In de Openbaring, het laatste boek van de bijbel, staat een daarmee overeenkomend visioen van een nog toekomstige „nieuwe hemel en een nieuwe aarde”. De „nieuwe hemel”, of de nieuwe heerschappij door God, blijkt zijn aandacht op de aarde te richten. Met welk resultaat? „Zie!”, wordt ons gezegd, „de tent van God is bij de mensen [merk op dat er wordt gezegd dat God bij de mensen is, niet dat de mensen bij God in de hemel zijn], en hij zal bij hen verblijven, en zij zullen zijn volken zijn. En God zelf zal bij hen zijn. En hij zal elke traan uit hun ogen wegwissen, en de dood zal niet meer zijn, noch rouw, noch geschreeuw, noch pijn zal er meer zijn. De vroegere dingen zijn voorbijgegaan.” — Openbaring 21:1, 3, 4.
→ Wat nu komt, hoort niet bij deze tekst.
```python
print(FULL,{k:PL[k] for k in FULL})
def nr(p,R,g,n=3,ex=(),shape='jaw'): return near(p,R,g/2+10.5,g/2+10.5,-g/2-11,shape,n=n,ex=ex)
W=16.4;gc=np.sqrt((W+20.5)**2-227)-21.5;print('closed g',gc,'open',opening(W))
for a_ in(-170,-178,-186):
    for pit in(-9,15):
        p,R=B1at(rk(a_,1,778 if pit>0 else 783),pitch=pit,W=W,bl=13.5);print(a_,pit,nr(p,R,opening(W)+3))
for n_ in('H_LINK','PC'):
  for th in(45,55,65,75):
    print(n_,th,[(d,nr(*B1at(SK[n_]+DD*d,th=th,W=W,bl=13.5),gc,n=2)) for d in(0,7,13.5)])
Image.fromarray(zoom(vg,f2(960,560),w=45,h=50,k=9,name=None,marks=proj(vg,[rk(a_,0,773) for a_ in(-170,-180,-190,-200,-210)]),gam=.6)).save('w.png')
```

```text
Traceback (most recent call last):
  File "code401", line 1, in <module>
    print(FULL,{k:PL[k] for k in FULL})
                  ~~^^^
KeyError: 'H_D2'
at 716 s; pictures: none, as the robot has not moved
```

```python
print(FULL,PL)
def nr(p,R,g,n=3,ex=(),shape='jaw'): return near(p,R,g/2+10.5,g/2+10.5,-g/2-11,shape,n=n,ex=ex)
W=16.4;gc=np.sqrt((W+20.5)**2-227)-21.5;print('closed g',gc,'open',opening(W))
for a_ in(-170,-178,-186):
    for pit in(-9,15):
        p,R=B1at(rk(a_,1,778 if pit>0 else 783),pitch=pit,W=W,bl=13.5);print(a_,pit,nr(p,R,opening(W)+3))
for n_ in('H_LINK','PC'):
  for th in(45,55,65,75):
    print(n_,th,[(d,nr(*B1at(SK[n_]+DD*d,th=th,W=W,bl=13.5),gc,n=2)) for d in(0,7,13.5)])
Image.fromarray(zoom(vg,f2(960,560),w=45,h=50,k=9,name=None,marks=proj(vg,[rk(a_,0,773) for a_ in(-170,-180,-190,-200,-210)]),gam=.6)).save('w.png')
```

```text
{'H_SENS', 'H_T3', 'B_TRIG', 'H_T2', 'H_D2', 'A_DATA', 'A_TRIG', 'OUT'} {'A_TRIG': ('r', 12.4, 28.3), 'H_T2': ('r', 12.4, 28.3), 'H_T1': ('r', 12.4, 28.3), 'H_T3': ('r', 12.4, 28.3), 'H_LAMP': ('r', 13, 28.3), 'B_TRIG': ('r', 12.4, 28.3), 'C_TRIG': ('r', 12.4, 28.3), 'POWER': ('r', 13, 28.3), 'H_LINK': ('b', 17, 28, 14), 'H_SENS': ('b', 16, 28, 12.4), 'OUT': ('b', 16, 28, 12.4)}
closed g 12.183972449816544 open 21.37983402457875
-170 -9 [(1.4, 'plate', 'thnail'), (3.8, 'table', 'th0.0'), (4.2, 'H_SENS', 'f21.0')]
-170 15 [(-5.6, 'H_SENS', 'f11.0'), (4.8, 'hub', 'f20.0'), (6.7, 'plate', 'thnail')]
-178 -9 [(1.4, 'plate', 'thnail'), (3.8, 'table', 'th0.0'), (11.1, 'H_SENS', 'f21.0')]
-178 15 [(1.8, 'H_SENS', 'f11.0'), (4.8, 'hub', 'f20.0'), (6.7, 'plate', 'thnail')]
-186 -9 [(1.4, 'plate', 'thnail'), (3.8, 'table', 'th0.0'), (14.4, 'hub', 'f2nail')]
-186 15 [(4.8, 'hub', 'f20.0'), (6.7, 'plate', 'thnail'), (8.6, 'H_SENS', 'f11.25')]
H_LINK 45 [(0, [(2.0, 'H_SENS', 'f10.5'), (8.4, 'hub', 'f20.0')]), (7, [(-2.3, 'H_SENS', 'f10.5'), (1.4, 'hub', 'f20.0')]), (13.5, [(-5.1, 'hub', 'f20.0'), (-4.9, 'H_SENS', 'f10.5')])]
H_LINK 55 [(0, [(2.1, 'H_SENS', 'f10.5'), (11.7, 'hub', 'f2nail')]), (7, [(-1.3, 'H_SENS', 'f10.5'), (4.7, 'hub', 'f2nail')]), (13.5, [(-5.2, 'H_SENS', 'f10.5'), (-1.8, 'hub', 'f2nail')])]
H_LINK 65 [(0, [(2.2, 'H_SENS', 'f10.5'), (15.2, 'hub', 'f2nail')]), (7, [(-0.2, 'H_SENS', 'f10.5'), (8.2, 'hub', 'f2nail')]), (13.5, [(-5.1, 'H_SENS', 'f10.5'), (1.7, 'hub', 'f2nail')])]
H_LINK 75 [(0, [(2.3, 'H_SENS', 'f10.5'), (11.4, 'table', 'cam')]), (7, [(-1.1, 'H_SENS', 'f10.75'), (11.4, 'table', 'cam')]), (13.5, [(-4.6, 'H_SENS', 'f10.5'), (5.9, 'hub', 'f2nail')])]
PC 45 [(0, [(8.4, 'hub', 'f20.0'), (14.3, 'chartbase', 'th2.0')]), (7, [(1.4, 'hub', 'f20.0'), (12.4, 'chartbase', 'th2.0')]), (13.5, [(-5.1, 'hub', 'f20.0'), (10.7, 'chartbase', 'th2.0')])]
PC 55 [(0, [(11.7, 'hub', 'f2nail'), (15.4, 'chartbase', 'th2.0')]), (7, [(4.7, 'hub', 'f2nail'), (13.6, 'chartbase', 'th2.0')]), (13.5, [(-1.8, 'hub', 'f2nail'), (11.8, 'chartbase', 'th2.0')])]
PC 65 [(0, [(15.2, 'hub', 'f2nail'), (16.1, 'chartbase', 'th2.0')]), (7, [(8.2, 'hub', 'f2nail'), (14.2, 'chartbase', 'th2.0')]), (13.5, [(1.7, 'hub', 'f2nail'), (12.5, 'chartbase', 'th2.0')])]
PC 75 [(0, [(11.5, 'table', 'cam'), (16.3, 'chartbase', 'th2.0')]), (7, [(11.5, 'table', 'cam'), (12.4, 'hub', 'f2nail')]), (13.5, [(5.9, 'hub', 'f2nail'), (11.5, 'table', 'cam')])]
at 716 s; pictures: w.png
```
Deze bijbelse beloften over een hersteld paradijs zijn geen bizarre voorzeggingen. Terwijl milieubeschermers en natuurkenners visioenen hebben gehad van natuurparken van beperkte omvang, afhankelijk van welwillende wetgevers, staat achter de bijbelse beloften de Schepper van het universum, Jehovah God, wiens Woord niet onvervuld kan en zal blijven.
Vandaag de dag ervaren wandelaars, vooral in parken met bergen, iets van angst. Maar in het komende wereldomvattende park zullen de dieren mensen geen letsel toebrengen of een bedreiging voor hen vormen, en al evenmin zullen de dieren bang zijn en wegvluchten bij het zien van mensen, want de bijbel belooft: „De wolf zal werkelijk een poosje bij het mannetjeslam vertoeven, en bij het bokje zal de luipaard zelf zich neerleggen, en het kalf en de jonge leeuw met manen en het weldoorvoede dier alle bij elkaar; en een kleine jongen nog maar zal leider over ze zijn. Ja, de koe en de beer zullen weiden; samen zullen hun jongen neerliggen. En zelfs de leeuw zal stro eten net als de stier.” — Jesaja 11:6-9.
Wat een vreugde zal het dan zijn een boswandeling te maken en een poosje vergezeld te worden door een poema of misschien zelfs door een reusachtige vriendelijke grizzlybeer! Nooit meer zal het ene levende schepsel het andere angst aanjagen.
De stichters van de huidige prachtige parken hadden edele bedoelingen toen zij gebieden bestemden voor de bescherming van vegetatie en wilde dieren. Maar alleen Gods zich ontvouwende voornemen — een wereldomvattend park onder zijn Koninkrijksregering — kan een blijvende instandhouding van de schatten der aarde waarborgen. Alleen dit Koninkrijk in de handen van zijn Zoon, Jezus Christus, kan een blijvend wereldomvattend paradijs tot stand brengen en ware vrede bewerkstelligen tussen de mensen onderling en tussen mens en dier.